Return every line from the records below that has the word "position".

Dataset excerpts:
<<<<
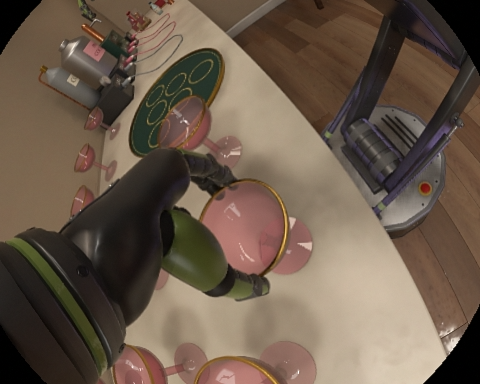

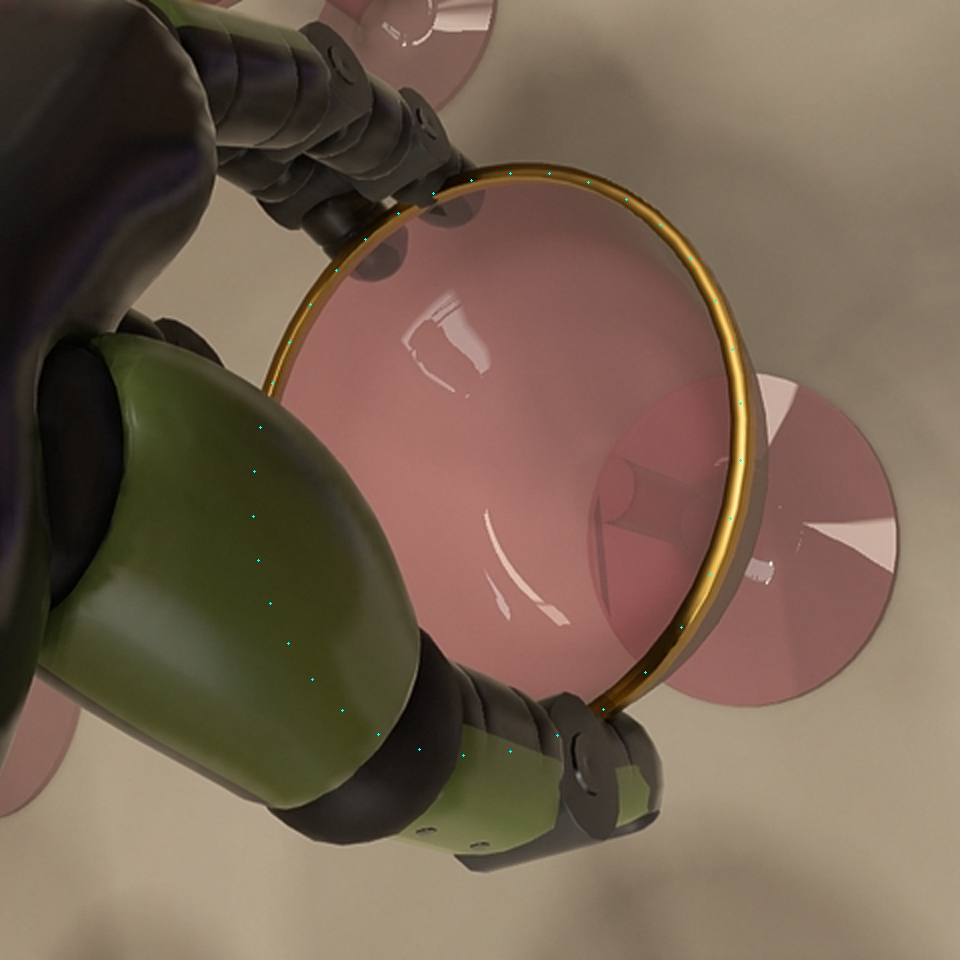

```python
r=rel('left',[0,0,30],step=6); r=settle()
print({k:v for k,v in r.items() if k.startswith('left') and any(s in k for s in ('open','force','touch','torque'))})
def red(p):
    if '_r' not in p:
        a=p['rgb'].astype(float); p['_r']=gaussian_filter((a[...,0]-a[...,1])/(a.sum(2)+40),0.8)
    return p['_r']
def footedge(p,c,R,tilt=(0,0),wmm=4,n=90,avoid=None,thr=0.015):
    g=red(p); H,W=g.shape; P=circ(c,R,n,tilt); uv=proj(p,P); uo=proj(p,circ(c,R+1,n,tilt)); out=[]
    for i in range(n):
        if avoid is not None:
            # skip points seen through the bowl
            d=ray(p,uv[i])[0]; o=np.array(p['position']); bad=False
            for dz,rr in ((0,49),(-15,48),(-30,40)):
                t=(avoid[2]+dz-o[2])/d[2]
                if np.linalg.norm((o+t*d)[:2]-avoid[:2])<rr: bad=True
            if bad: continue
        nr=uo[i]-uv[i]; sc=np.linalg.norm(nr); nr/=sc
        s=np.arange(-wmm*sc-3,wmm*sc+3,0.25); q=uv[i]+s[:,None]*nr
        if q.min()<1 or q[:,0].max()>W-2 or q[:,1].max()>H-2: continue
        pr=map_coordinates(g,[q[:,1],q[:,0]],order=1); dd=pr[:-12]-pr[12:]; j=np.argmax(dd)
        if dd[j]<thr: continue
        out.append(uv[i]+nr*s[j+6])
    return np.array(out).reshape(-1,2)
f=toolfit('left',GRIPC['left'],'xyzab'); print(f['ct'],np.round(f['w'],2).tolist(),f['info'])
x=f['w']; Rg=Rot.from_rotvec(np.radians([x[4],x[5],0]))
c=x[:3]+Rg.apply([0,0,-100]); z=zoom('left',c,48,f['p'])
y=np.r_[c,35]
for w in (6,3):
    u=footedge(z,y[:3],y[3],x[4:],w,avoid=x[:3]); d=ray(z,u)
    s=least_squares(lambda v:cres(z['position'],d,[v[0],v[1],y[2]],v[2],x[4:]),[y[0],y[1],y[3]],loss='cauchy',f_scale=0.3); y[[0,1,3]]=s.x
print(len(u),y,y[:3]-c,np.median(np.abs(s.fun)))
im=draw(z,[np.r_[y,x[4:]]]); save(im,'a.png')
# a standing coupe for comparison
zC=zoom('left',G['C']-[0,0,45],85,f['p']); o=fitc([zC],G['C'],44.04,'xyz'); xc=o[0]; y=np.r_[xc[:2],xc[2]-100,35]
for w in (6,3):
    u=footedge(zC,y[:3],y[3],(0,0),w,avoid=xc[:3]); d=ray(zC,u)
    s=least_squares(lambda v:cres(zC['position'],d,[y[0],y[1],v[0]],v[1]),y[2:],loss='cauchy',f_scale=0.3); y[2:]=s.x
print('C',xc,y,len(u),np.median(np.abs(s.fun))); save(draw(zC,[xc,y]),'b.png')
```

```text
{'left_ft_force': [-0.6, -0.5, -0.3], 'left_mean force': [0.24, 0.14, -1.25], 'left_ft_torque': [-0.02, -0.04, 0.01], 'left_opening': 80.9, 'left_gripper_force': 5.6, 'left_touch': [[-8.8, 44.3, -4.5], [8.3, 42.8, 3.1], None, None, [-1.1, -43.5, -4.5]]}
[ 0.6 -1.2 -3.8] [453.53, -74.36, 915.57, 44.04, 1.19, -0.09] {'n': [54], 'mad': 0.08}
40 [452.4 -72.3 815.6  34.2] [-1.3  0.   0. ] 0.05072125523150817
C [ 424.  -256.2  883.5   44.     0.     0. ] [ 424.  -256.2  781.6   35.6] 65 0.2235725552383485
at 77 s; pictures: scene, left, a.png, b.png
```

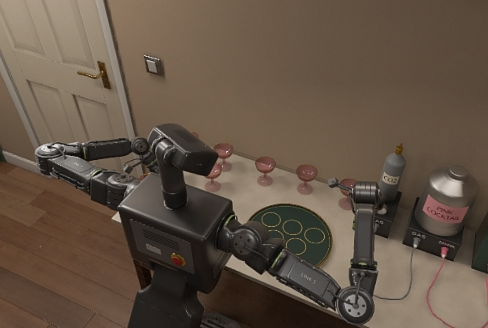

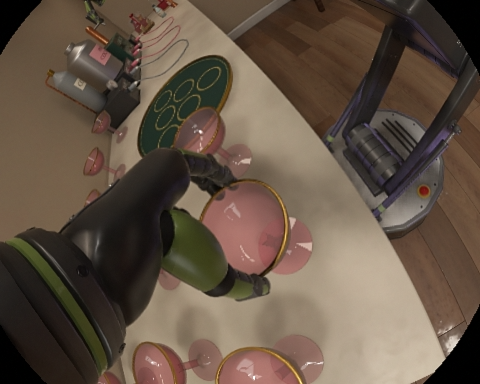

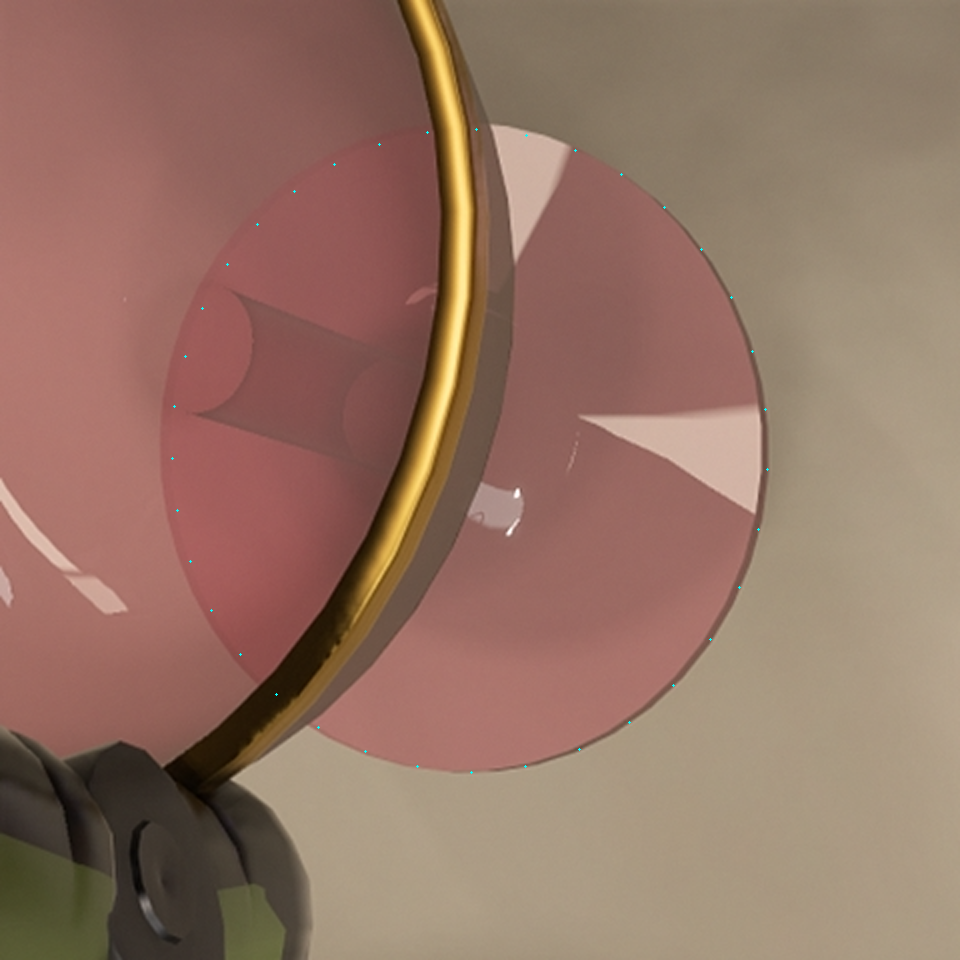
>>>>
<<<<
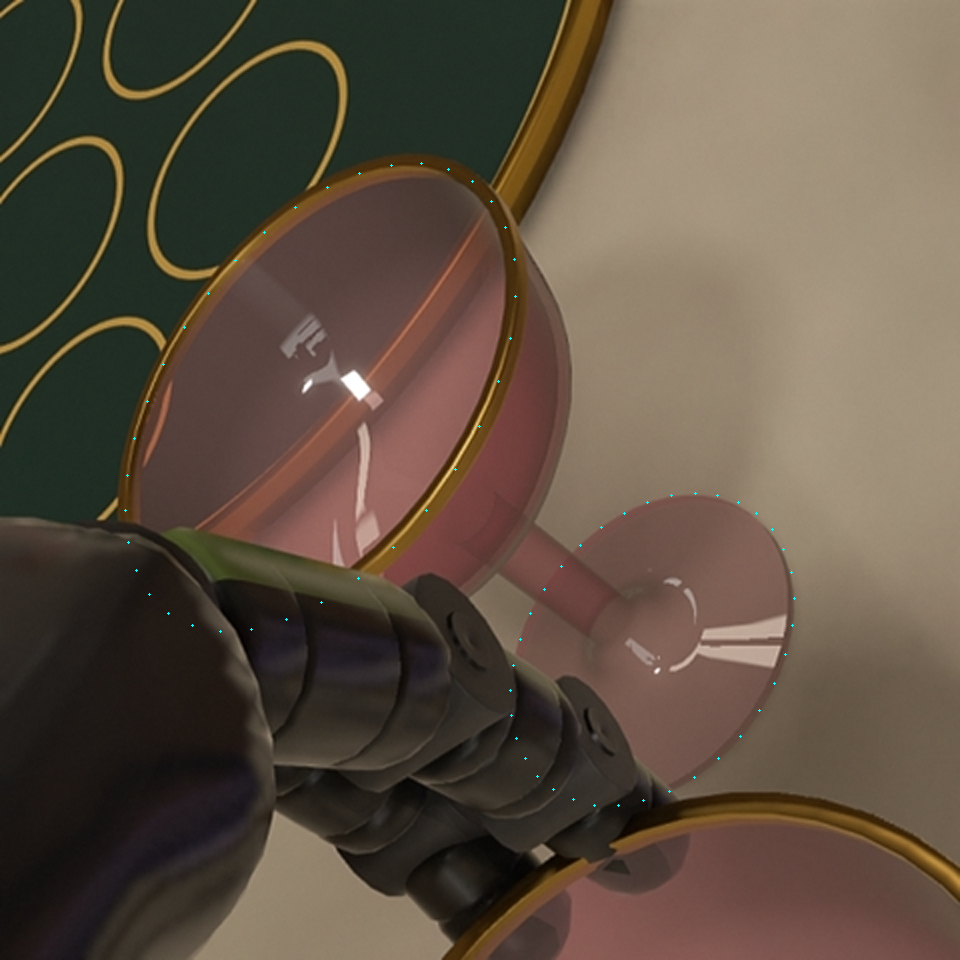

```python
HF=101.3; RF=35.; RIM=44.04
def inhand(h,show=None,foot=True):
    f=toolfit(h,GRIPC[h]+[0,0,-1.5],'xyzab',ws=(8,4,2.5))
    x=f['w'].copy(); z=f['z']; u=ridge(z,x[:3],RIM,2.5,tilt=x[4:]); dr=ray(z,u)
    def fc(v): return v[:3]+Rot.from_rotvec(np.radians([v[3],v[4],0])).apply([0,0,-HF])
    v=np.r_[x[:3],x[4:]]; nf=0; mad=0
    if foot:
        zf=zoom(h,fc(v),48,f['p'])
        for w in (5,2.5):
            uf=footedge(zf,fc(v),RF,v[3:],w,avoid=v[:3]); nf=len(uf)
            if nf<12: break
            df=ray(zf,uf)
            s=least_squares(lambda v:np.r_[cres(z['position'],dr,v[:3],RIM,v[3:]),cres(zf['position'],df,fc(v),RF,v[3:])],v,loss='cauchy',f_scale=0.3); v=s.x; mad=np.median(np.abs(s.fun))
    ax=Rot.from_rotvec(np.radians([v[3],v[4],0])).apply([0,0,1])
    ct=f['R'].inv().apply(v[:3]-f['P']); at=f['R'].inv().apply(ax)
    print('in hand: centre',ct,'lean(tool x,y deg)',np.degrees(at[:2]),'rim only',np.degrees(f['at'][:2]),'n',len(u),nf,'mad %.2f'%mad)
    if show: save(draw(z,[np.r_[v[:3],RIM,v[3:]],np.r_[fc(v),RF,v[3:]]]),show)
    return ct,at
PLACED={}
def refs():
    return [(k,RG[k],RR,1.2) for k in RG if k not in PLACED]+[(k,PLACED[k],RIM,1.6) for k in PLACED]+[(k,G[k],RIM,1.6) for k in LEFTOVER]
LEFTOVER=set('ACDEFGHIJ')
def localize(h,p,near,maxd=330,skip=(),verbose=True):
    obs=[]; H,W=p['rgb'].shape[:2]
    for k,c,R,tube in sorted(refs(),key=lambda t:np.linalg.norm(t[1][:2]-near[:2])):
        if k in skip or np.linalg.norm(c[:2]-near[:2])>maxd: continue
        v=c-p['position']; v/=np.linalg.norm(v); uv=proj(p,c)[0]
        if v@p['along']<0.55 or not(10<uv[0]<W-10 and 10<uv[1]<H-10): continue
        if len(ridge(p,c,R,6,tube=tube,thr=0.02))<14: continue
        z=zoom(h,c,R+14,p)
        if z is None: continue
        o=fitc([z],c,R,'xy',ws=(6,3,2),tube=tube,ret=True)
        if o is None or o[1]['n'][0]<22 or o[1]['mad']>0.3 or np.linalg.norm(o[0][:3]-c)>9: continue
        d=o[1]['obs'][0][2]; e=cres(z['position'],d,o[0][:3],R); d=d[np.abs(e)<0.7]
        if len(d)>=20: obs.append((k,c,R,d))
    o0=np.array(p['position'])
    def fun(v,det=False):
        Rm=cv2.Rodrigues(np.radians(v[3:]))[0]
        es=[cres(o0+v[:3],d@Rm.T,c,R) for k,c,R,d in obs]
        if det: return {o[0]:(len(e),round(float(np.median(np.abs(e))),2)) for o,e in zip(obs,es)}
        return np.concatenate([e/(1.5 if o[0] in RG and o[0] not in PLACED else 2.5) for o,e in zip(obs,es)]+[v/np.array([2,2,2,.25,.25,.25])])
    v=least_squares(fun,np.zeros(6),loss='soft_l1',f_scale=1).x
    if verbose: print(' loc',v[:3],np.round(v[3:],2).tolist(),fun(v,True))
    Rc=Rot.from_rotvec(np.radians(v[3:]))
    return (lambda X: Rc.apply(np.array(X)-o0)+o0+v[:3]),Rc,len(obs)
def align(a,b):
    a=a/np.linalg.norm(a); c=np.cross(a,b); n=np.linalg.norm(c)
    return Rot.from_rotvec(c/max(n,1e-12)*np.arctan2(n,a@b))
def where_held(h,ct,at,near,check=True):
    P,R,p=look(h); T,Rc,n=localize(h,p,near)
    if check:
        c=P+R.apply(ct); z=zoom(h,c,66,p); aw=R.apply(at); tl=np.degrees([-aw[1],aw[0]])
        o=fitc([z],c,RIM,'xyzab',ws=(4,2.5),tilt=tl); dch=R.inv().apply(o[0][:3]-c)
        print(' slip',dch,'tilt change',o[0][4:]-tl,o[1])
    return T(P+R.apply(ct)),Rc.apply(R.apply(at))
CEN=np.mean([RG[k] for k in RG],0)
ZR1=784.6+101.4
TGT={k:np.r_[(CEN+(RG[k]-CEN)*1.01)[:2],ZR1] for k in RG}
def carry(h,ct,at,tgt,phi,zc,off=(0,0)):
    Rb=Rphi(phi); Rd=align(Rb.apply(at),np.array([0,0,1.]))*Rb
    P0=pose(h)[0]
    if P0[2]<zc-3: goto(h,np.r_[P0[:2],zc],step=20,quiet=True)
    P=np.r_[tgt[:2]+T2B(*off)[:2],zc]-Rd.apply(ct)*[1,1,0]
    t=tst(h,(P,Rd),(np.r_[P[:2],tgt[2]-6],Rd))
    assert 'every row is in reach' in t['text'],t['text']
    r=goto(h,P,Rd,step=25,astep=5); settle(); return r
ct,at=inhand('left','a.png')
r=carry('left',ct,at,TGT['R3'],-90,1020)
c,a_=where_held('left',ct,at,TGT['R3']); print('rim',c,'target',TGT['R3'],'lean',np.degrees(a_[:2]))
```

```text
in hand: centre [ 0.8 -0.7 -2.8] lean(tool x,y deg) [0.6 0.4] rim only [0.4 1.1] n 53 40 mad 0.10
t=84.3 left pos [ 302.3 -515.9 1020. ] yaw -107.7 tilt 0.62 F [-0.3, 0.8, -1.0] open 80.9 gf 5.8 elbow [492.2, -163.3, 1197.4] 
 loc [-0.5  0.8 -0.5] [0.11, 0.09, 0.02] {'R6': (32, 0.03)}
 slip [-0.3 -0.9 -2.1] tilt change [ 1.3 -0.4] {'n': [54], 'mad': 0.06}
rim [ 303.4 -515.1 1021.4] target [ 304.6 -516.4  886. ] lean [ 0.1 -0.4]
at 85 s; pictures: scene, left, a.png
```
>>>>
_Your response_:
            d=ray(p,uv[i])[0]; o=np.array(p['position']); bad=False
    s=least_squares(lambda v:cres(z['position'],d,[v[0],v[1],y[2]],v[2],x[4:]),[y[0],y[1],y[3]],loss='cauchy',f_scale=0.3); y[[0,1,3]]=s.x
    s=least_squares(lambda v:cres(zC['position'],d,[y[0],y[1],v[0]],v[1]),y[2:],loss='cauchy',f_scale=0.3); y[2:]=s.x
            s=least_squares(lambda v:np.r_[cres(z['position'],dr,v[:3],RIM,v[3:]),cres(zf['position'],df,fc(v),RF,v[3:])],v,loss='cauchy',f_scale=0.3); v=s.x; mad=np.median(np.abs(s.fun))
        v=c-p['position']; v/=np.linalg.norm(v); uv=proj(p,c)[0]
        d=o[1]['obs'][0][2]; e=cres(z['position'],d,o[0][:3],R); d=d[np.abs(e)<0.7]
    o0=np.array(p['position'])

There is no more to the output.